Feature Code Mode Hybrid Mode
Schema Definition Code-only (em, entity, text) Visual UI in dev, code in prod
Configuration Files None (all in code) Auto-generated bknd-config.json
Type Generation Manual or opt-in Automatic
Setup Complexity Minimal Requires plugins & filesystem access
Use Case Traditional code-first workflows Rapid prototyping, visual development

Type Generation (Optional)

This example intentionally does not use automatic type generation to simulate a typical development environment where types are managed manually.

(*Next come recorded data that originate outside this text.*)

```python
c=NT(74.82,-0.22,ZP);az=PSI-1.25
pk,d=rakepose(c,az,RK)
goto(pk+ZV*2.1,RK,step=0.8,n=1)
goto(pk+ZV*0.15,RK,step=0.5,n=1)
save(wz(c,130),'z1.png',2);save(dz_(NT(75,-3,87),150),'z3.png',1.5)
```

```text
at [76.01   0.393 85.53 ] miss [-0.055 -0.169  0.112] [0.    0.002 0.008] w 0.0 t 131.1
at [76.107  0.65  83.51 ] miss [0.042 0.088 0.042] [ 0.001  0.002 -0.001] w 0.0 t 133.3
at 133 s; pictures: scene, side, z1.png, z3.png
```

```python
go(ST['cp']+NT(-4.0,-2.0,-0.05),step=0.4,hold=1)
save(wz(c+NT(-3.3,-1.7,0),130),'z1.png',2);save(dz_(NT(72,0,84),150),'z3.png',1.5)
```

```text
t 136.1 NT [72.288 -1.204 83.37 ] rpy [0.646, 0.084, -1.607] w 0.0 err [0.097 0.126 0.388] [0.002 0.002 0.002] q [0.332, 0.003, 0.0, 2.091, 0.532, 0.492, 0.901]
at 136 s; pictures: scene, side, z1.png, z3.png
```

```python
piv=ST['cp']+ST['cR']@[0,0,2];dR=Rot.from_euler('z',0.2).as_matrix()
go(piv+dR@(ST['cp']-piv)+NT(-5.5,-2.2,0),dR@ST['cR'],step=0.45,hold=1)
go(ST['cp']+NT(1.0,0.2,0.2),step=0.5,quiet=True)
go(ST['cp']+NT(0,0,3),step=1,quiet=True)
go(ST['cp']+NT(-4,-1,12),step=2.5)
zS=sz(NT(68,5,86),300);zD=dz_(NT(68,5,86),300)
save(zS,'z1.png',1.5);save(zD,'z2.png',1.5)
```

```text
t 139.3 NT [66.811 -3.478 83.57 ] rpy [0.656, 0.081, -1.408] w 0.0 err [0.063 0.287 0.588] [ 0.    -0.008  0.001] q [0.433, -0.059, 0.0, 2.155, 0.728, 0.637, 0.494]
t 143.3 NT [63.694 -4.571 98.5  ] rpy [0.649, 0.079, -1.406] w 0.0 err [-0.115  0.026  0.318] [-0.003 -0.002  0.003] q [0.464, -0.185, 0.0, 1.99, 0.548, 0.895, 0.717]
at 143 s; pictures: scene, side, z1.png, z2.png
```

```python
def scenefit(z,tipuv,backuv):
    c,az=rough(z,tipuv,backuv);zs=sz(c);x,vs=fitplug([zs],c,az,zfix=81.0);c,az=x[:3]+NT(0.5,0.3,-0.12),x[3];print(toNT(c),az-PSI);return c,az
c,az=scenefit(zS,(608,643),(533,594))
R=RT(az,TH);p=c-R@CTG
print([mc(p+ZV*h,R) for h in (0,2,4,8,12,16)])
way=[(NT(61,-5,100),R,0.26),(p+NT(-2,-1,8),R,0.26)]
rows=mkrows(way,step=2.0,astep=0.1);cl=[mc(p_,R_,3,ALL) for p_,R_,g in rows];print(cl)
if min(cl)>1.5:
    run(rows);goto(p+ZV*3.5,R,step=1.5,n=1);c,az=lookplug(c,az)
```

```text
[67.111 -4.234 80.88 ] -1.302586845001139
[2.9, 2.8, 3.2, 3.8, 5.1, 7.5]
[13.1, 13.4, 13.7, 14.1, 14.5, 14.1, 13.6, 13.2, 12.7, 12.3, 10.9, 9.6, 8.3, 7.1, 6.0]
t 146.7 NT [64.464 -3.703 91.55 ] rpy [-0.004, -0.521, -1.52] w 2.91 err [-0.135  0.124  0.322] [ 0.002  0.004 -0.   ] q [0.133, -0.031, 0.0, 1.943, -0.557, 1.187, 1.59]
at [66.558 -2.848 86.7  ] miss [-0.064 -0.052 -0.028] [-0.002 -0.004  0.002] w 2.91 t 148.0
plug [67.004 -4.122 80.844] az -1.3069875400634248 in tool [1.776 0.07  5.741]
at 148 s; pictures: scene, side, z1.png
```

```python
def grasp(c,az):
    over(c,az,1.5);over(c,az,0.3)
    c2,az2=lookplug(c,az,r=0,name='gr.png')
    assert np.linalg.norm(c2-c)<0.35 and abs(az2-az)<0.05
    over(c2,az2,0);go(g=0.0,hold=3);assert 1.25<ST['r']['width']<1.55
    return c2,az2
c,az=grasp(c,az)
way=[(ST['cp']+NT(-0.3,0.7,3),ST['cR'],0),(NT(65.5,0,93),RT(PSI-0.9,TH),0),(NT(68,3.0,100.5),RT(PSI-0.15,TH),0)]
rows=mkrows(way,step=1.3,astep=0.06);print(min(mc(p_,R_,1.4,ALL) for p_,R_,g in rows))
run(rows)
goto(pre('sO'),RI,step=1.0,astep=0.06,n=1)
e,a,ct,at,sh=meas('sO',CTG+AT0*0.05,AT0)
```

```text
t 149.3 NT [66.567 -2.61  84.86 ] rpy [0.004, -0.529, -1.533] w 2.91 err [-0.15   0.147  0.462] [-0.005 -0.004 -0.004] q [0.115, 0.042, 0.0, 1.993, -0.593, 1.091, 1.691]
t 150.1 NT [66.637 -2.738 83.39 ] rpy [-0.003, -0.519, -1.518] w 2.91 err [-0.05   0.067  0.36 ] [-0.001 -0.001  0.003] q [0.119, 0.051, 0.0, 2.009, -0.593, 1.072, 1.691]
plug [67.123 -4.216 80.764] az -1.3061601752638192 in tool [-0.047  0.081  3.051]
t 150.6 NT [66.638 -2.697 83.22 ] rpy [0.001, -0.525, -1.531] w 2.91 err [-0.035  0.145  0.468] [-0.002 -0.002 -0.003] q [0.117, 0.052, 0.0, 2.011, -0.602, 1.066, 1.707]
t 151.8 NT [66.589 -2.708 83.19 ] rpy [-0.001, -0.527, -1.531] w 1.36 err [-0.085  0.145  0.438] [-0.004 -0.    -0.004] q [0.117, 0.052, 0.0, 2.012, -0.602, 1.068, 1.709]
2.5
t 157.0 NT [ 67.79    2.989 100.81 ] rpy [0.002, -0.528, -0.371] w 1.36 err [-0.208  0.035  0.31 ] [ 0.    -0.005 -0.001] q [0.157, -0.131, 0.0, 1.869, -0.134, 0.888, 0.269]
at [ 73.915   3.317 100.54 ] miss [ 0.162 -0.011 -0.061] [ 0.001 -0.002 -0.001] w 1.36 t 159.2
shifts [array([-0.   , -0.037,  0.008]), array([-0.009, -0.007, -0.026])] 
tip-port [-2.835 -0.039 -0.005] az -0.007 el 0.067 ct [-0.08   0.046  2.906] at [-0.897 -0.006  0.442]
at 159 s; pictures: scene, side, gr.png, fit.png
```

This approach:

  • Reduces build complexity
  • Eliminates dependency on build-time tooling
  • Works in any environment without special plugins

However, if you prefer automatic type generation, you can easily add it:

Option 1: Using the Vite Plugin and code helper presets

Add typesFilePath to your config:

export default code({
   typesFilePath: "./bknd-types.d.ts",
   // ... rest of config
});

For Cloudflare Workers, you'll need the devFsVitePlugin:

// vite.config.ts
import { devFsVitePlugin } from "bknd/adapter/cloudflare";

export default defineConfig({
   plugins: [
      // ...
      devFsVitePlugin({ configFile: "config.ts" })
   ],
});

Finally, add the generated types to your tsconfig.json:

{
   "compilerOptions": {
      "types": ["./bknd-types.d.ts"]
   }
}

This provides filesystem access for auto-syncing types despite Cloudflare's unenv restrictions.

Option 2: Using the CLI

You may also use the CLI to generate types:

npx bknd types --outfile ./bknd-types.d.ts

Database Seeding

Unlike UI-only and hybrid modes where bknd can automatically detect an empty database (by attempting to fetch the configuration. A "table not found" error indicates a fresh database), code mode requires manual seeding. This is because in code mode, the configuration is always provided from code, so bknd can't determine if the database is empty without additional queries, which would impact performance.

This example includes a seed.ts file that you can run manually. For Cloudflare, it uses bknd.config.ts (with withPlatformProxy) to access Cloudflare resources like D1 during CLI execution:

npm run bknd:seed

The seed script manually checks if the database is empty before inserting data. See the seed.ts file for implementation details.